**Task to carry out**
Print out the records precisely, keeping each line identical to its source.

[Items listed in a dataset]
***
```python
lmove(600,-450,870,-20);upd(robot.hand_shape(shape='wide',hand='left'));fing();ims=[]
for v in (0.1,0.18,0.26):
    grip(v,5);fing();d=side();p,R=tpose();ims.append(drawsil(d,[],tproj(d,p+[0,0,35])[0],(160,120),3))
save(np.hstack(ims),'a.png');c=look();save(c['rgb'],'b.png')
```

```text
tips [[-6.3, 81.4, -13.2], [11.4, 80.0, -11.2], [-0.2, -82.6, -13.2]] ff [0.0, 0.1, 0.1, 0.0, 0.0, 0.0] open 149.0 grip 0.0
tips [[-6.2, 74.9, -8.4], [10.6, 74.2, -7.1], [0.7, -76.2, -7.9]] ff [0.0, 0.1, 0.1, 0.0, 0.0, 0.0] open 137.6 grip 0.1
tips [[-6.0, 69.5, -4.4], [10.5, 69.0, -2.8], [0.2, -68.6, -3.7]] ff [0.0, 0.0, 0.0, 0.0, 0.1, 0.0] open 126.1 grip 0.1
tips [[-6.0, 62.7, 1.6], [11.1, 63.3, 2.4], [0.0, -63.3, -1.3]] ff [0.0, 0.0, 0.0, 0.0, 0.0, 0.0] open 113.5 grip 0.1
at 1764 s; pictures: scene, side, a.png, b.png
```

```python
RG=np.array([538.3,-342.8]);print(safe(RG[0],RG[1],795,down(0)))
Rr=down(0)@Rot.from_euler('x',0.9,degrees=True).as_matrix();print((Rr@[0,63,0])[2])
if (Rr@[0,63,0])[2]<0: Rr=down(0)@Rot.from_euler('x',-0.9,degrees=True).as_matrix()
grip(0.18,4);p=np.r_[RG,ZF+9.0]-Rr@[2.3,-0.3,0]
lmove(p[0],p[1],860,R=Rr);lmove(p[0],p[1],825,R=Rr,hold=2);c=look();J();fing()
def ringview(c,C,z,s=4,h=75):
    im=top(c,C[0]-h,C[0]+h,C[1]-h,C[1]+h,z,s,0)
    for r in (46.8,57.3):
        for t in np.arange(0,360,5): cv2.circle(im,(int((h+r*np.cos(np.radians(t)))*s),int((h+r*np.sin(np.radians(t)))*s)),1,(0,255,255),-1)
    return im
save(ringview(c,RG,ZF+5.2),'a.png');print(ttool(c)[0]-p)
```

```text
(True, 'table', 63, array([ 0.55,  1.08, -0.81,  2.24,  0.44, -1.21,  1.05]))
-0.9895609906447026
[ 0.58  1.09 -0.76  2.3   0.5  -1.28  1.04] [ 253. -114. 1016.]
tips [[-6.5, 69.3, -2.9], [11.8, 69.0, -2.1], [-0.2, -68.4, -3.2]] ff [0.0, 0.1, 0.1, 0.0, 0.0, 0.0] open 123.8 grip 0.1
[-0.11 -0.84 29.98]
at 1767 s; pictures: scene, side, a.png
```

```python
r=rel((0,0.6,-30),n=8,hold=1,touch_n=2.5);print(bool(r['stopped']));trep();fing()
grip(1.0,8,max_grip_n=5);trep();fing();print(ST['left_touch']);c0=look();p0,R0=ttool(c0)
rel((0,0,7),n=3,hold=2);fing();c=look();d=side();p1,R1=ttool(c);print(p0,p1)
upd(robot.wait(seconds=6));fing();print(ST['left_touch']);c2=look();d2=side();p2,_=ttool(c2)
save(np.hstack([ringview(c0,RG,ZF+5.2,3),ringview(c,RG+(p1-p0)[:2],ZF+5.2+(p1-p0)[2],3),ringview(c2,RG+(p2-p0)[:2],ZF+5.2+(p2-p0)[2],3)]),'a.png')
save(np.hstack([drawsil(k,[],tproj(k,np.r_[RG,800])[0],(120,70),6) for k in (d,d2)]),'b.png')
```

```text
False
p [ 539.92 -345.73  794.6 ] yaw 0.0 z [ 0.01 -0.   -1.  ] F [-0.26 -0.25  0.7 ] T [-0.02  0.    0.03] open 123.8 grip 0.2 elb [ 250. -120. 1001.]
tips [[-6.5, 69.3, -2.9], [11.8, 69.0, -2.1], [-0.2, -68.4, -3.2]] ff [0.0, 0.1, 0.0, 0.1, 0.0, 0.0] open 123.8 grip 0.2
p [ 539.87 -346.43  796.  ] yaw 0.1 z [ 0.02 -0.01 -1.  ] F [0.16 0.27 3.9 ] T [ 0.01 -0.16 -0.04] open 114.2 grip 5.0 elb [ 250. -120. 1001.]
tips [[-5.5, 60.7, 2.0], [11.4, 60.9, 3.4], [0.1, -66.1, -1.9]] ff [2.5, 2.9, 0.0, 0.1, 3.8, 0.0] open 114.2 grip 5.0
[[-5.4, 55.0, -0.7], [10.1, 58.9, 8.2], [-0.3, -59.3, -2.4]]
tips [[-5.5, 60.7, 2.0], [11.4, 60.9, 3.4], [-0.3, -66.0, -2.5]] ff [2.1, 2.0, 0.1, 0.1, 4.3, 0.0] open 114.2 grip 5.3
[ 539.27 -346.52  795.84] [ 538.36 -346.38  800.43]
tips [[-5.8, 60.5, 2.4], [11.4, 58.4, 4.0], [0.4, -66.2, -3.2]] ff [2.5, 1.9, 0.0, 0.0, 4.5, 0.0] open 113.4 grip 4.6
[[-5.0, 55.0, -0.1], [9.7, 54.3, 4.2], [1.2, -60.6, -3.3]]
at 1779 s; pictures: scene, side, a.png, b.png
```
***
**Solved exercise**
```python
lmove(600,-450,870,-20);upd(robot.hand_shape(shape='wide',hand='left'));fing();ims=[]
for v in (0.1,0.18,0.26):
    grip(v,5);fing();d=side();p,R=tpose();ims.append(drawsil(d,[],tproj(d,p+[0,0,35])[0],(160,120),3))
save(np.hstack(ims),'a.png');c=look();save(c['rgb'],'b.png')
```

```text
tips [[-6.3, 81.4, -13.2], [11.4, 80.0, -11.2], [-0.2, -82.6, -13.2]] ff [0.0, 0.1, 0.1, 0.0, 0.0, 0.0] open 149.0 grip 0.0
tips [[-6.2, 74.9, -8.4], [10.6, 74.2, -7.1], [0.7, -76.2, -7.9]] ff [0.0, 0.1, 0.1, 0.0, 0.0, 0.0] open 137.6 grip 0.1
tips [[-6.0, 69.5, -4.4], [10.5, 69.0, -2.8], [0.2, -68.6, -3.7]] ff [0.0, 0.0, 0.0, 0.0, 0.1, 0.0] open 126.1 grip 0.1
tips [[-6.0, 62.7, 1.6], [11.1, 63.3, 2.4], [0.0, -63.3, -1.3]] ff [0.0, 0.0, 0.0, 0.0, 0.0, 0.0] open 113.5 grip 0.1
at 1764 s; pictures: scene, side, a.png, b.png
```

```python
RG=np.array([538.3,-342.8]);print(safe(RG[0],RG[1],795,down(0)))
Rr=down(0)@Rot.from_euler('x',0.9,degrees=True).as_matrix();print((Rr@[0,63,0])[2])
if (Rr@[0,63,0])[2]<0: Rr=down(0)@Rot.from_euler('x',-0.9,degrees=True).as_matrix()
grip(0.18,4);p=np.r_[RG,ZF+9.0]-Rr@[2.3,-0.3,0]
lmove(p[0],p[1],860,R=Rr);lmove(p[0],p[1],825,R=Rr,hold=2);c=look();J();fing()
def ringview(c,C,z,s=4,h=75):
    im=top(c,C[0]-h,C[0]+h,C[1]-h,C[1]+h,z,s,0)
    for r in (46.8,57.3):
        for t in np.arange(0,360,5): cv2.circle(im,(int((h+r*np.cos(np.radians(t)))*s),int((h+r*np.sin(np.radians(t)))*s)),1,(0,255,255),-1)
    return im
save(ringview(c,RG,ZF+5.2),'a.png');print(ttool(c)[0]-p)
```

```text
(True, 'table', 63, array([ 0.55,  1.08, -0.81,  2.24,  0.44, -1.21,  1.05]))
-0.9895609906447026
[ 0.58  1.09 -0.76  2.3   0.5  -1.28  1.04] [ 253. -114. 1016.]
tips [[-6.5, 69.3, -2.9], [11.8, 69.0, -2.1], [-0.2, -68.4, -3.2]] ff [0.0, 0.1, 0.1, 0.0, 0.0, 0.0] open 123.8 grip 0.1
[-0.11 -0.84 29.98]
at 1767 s; pictures: scene, side, a.png
```

```python
r=rel((0,0.6,-30),n=8,hold=1,touch_n=2.5);print(bool(r['stopped']));trep();fing()
grip(1.0,8,max_grip_n=5);trep();fing();print(ST['left_touch']);c0=look();p0,R0=ttool(c0)
rel((0,0,7),n=3,hold=2);fing();c=look();d=side();p1,R1=ttool(c);print(p0,p1)
upd(robot.wait(seconds=6));fing();print(ST['left_touch']);c2=look();d2=side();p2,_=ttool(c2)
save(np.hstack([ringview(c0,RG,ZF+5.2,3),ringview(c,RG+(p1-p0)[:2],ZF+5.2+(p1-p0)[2],3),ringview(c2,RG+(p2-p0)[:2],ZF+5.2+(p2-p0)[2],3)]),'a.png')
save(np.hstack([drawsil(k,[],tproj(k,np.r_[RG,800])[0],(120,70),6) for k in (d,d2)]),'b.png')
```

```text
False
p [ 539.92 -345.73  794.6 ] yaw 0.0 z [ 0.01 -0.   -1.  ] F [-0.26 -0.25  0.7 ] T [-0.02  0.    0.03] open 123.8 grip 0.2 elb [ 250. -120. 1001.]
tips [[-6.5, 69.3, -2.9], [11.8, 69.0, -2.1], [-0.2, -68.4, -3.2]] ff [0.0, 0.1, 0.0, 0.1, 0.0, 0.0] open 123.8 grip 0.2
p [ 539.87 -346.43  796.  ] yaw 0.1 z [ 0.02 -0.01 -1.  ] F [0.16 0.27 3.9 ] T [ 0.01 -0.16 -0.04] open 114.2 grip 5.0 elb [ 250. -120. 1001.]
tips [[-5.5, 60.7, 2.0], [11.4, 60.9, 3.4], [0.1, -66.1, -1.9]] ff [2.5, 2.9, 0.0, 0.1, 3.8, 0.0] open 114.2 grip 5.0
[[-5.4, 55.0, -0.7], [10.1, 58.9, 8.2], [-0.3, -59.3, -2.4]]
tips [[-5.5, 60.7, 2.0], [11.4, 60.9, 3.4], [-0.3, -66.0, -2.5]] ff [2.1, 2.0, 0.1, 0.1, 4.3, 0.0] open 114.2 grip 5.3
[ 539.27 -346.52  795.84] [ 538.36 -346.38  800.43]
tips [[-5.8, 60.5, 2.4], [11.4, 58.4, 4.0], [0.4, -66.2, -3.2]] ff [2.5, 1.9, 0.0, 0.0, 4.5, 0.0] open 113.4 grip 4.6
[[-5.0, 55.0, -0.1], [9.7, 54.3, 4.2], [1.2, -60.6, -3.3]]
at 1779 s; pictures: scene, side, a.png, b.png
```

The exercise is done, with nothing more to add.